Astrantia and michaelmas daisies are also ‘butch’ buddies. A single Aster ‘Silver Blue’ planted a few years back is now a generous clump, and is itself threatening to take over the garden. In summer, lemon balm, Melissa officinalis, has insignificant white flowers that attract bees but will hold its own, spread or seed around. Its strong, lemon yellow to lime green foliage (that can brown in too-hot sunshine) is a joy to crush for a gentle scent of lemon, and always catches the eye away from the villain in question. For similar distraction, I even tried variegated ground elder, after the motto ‘If you can’t beat it, join it’, but it simply could not hold its own. I continue to make plenty of mistakes, spending money on feature, specialist plants that usually need mollycoddling. They either succumb within the season or sit there without spreading generously like prima donnas.
Speaking of which, it amused me greatly to see how this year’s Chelsea Show 2012 designers attempted to bring natural countryside into the heart of the metropolis. Watching on television, I scanned the entries, and attempted to see if ground elder featured among their carefully selected mix of delicate, wild plants. Somehow I doubt it. Neither did I glimpse that sculptural thug, giant hogweed, incidentally first introduced in Victorian times by Gregory Gregory at Harlaxton. Chelsea show gardens are a pastiche of reality, without the criminal element.

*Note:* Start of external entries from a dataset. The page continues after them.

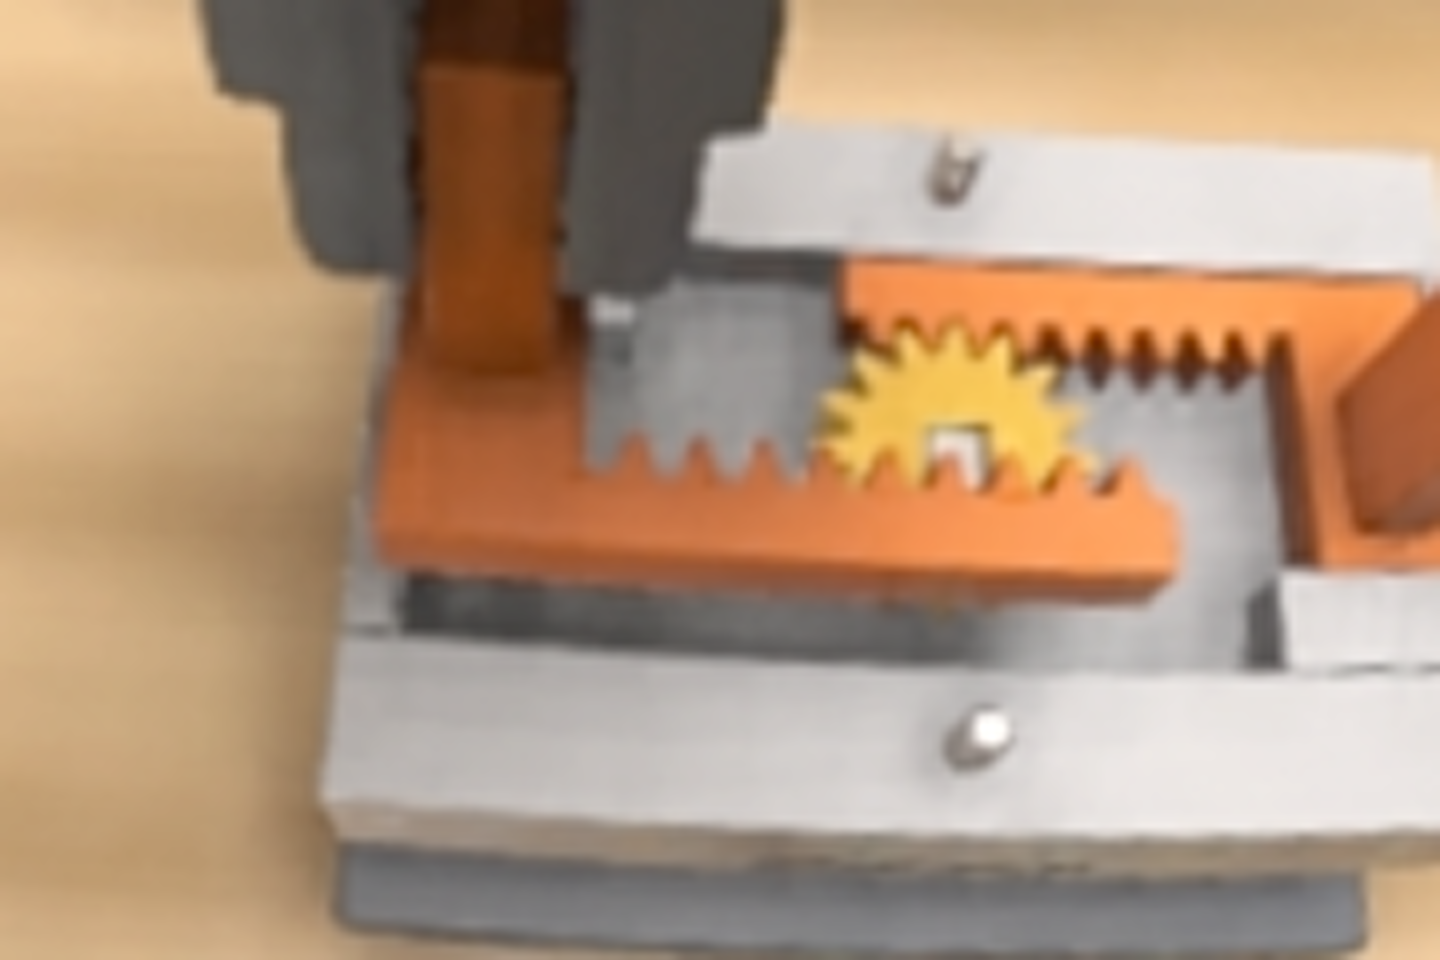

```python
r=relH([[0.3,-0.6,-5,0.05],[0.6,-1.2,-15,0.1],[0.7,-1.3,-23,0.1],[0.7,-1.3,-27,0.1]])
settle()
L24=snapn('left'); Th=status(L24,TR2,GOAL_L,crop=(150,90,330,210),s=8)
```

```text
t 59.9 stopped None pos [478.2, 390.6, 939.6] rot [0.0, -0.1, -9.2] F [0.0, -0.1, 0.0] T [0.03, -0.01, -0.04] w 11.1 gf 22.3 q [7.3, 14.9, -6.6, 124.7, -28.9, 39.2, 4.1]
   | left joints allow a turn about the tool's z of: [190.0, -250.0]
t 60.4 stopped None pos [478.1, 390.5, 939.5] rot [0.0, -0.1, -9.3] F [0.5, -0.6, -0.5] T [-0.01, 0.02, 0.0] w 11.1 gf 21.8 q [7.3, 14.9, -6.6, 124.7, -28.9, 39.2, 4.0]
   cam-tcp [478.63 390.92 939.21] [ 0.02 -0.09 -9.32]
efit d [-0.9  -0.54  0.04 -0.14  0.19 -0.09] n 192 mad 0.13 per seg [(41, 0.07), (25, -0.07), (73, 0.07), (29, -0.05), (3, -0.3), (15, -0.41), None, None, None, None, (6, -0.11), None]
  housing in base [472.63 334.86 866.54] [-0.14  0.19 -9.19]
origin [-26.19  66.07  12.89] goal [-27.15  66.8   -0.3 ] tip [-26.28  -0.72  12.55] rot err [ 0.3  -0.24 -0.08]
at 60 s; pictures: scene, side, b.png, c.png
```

So with help from my cottage garden stalwarts, beating the arch-enemy at its own game, I try to be tolerant. If the garden is relaxed, I like to think that friends and family will find it relaxing too. Apparently we have the Romans to thank for introducing ground elder as a pot-herb. They tell me this so-called ‘goutweed’ can be boiled like spinach, or a ground elder soup made that will cure aching joints. We ‘learning to be’ gardeners have our fair share of those!